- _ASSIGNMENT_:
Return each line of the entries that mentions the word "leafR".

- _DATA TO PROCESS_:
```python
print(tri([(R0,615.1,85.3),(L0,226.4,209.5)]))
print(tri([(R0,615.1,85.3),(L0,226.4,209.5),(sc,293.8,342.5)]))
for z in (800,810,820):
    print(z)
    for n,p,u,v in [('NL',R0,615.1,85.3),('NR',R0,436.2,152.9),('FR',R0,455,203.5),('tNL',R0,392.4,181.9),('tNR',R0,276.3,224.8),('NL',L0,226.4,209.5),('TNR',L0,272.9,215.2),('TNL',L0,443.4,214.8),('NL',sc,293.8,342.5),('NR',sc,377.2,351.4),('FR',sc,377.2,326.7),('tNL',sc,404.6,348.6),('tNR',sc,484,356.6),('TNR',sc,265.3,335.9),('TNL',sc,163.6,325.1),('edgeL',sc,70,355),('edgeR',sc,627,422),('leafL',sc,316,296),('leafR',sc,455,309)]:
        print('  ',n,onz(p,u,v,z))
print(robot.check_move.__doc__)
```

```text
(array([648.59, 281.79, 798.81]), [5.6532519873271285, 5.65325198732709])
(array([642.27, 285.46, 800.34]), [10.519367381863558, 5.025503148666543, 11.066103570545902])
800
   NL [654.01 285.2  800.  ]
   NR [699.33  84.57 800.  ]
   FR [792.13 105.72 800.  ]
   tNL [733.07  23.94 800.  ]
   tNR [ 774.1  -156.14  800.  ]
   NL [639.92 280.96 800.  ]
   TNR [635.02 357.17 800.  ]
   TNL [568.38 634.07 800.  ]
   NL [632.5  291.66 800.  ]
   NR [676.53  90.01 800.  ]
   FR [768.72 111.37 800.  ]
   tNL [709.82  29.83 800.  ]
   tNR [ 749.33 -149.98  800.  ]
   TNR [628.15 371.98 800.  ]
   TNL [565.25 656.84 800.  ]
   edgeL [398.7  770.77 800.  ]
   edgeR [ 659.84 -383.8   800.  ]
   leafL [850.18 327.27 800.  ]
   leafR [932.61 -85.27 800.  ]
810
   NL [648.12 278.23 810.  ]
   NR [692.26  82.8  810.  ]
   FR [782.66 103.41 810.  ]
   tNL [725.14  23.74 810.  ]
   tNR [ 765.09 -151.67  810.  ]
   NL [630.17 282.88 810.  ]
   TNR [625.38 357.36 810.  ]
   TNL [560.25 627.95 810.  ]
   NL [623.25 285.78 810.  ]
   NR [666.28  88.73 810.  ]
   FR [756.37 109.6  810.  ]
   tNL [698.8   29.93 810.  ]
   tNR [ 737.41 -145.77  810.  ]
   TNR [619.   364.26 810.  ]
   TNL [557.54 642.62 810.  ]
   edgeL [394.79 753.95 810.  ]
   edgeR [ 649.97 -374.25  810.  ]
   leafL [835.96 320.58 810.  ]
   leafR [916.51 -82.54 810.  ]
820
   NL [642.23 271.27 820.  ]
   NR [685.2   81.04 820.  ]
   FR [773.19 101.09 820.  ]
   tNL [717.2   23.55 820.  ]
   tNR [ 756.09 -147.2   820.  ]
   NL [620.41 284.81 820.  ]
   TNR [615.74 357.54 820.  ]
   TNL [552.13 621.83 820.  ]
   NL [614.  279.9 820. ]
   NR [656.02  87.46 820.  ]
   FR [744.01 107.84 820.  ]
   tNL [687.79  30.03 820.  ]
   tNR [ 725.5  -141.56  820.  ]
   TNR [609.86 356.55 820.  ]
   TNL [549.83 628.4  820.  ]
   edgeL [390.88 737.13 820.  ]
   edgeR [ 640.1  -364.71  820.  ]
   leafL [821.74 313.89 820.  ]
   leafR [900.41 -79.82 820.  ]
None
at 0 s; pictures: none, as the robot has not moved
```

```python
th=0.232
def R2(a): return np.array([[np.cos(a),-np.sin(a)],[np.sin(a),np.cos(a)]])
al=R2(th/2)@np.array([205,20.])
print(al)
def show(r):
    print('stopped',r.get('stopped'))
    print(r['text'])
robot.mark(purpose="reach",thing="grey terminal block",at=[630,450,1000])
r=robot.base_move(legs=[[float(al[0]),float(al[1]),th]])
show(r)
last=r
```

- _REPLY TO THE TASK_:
    for n,p,u,v in [('NL',R0,615.1,85.3),('NR',R0,436.2,152.9),('FR',R0,455,203.5),('tNL',R0,392.4,181.9),('tNR',R0,276.3,224.8),('NL',L0,226.4,209.5),('TNR',L0,272.9,215.2),('TNL',L0,443.4,214.8),('NL',sc,293.8,342.5),('NR',sc,377.2,351.4),('FR',sc,377.2,326.7),('tNL',sc,404.6,348.6),('tNR',sc,484,356.6),('TNR',sc,265.3,335.9),('TNL',sc,163.6,325.1),('edgeL',sc,70,355),('edgeR',sc,627,422),('leafL',sc,316,296),('leafR',sc,455,309)]:
   leafR [932.61 -85.27 800.  ]
   leafR [916.51 -82.54 810.  ]
   leafR [900.41 -79.82 820.  ]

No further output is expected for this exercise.